Town officials have approved a petition from Charter Oak Drive homeowners to re-draw the boundaries of a wetlands located their property so that it’s smaller than originally mapped—a change that followed a frustrating process that led to locating a new house closer to the road than wanted, the residents said.
Though John and Sheila Lee Chun Arabolos knew that the 1.88-acre property at 108 Charter Oak Drive contained wetlands when they bought it last May, the couple had already started construction of a single-family home (through her father, builder Moon Chun) when new testing from a soil scientist showed that “we could have moved the house further back away from the curb,” John Arabolos told the Inland Wetlands Commission at its Feb. 22 meeting.
“We could have had more space in between the house and the street and, you know, the house is built now,” Arabolos said during the meeting, held at Town Hall. “The foundation is laid, the structure is up, but we feel like in the initial steps of it, if we had just questioned results, we would have had a better result on our end.”
Inland Wetlands staff members and multiple soil scientists said that the work of pinpointing just where the wetlands lay was made more difficult because a previous owner of the property had filled wetlands that had been there, violating local regulations. Wetlands are protected by law and any work that would alter a designated area can only be done with a permit. Officials say they’re seeing an uptick in violations in New Canaan.
“It is a disturbed wetlands,” said 30-year soil scientist Thomas Pietras, one of three who tested the property.
“It’s my professional experience [that] this is getting to be more of a marginal wetland, and so it just made it difficult and we were stuck basically using whatever we could out there, and it came down to really scrutinizing coloration patterns. We did come to an agreement that it is a unique situation and fortunately, we are not coming across this on a daily basis because otherwise, our work would be almost impossible. We would have almost constant disagreements.”
Another of the three soil scientists, Bill Kenny, called the past disturbance a primary reason for the site’s difficulty. Typically when a soil has formed over time, features develop that reflect average conditions, as opposed to when the soil is “all mixed up, removed and put back” so that “you are working with a fraction of the evidence you would typically have.”
Even so, Sheila Lee Chung Arabolos said, it was “a very difficult thing to reconcile” the difference between two expert opinions when those professionals each must be paid and they arrive at different conclusions.
“If you go down deep enough, you should be able to figure out what the wetlands are and redo this line,” she said, pointing to a site plan, “but it should have matched this one [line] and it doesn’t.”
Inland Wetlands staff members underscored that the homeowners were undergoing the very process in place for petitioning a boundary change (see page 44 here in the regulations).
The commission voted unanimously in favor of the petition.

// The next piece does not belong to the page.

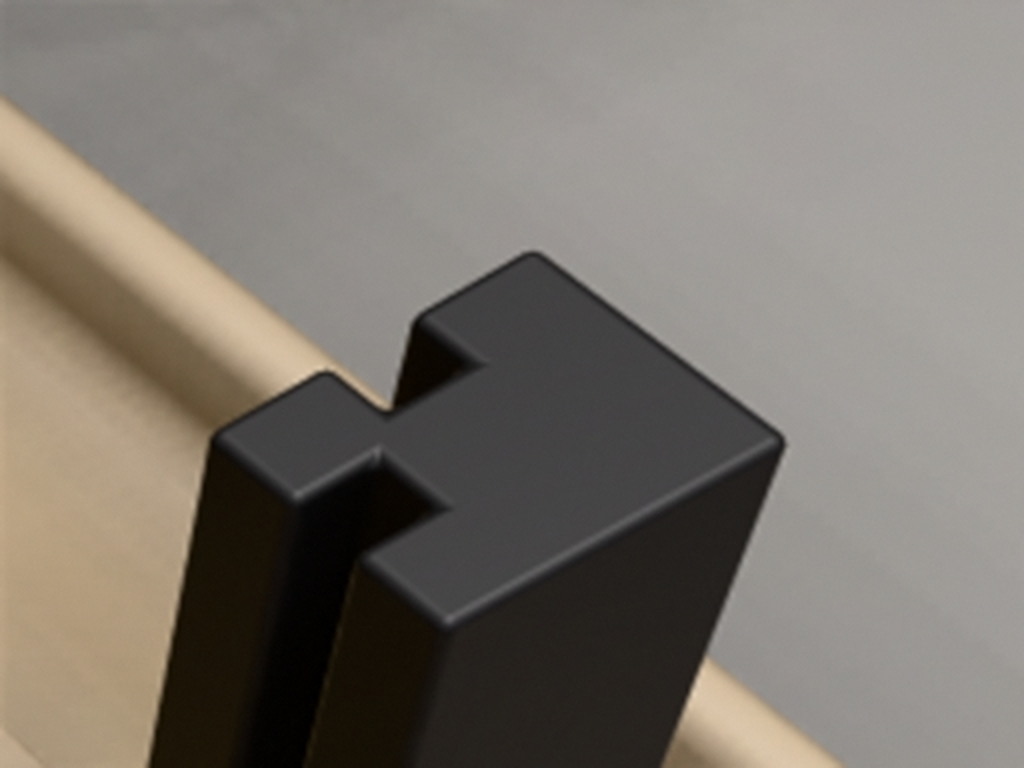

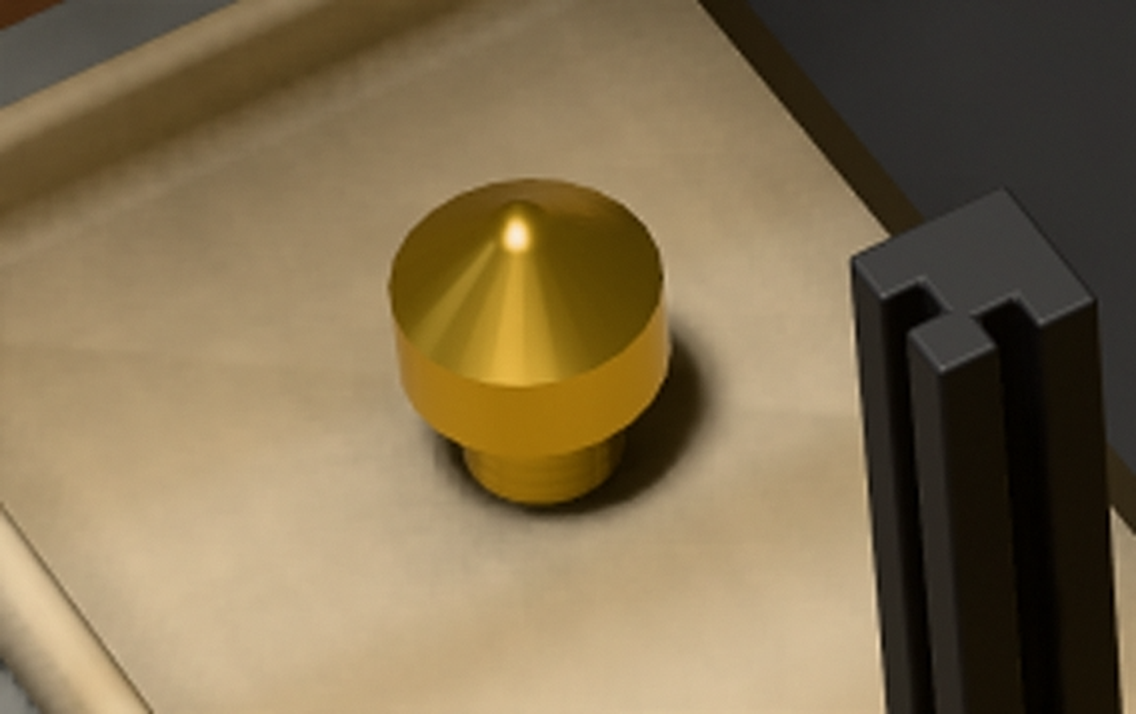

Commissioners asked how big the wetlands is (about half the size of the Town Meeting Room), whether the owners knew there were wetlands on the site when they bought the property (yes), whether the town brought in the third soil scientist (yes) and whether there were any issues as to a lack of clarity among the three soil scientists (none). They also discussed just how much of a difference in size the “new” wetlands boundary makes and how much it may have changed where the house could be located—one estimate put it at a 10- or 15-foot difference.
The property at 108 Charter Oak Drive included a 1952 ranch-style home when it was purchased last May for $900,000, tax records show. That house was demolished in the summer and the town in September issued a building permit for a 6,600-square-foot home now under construction.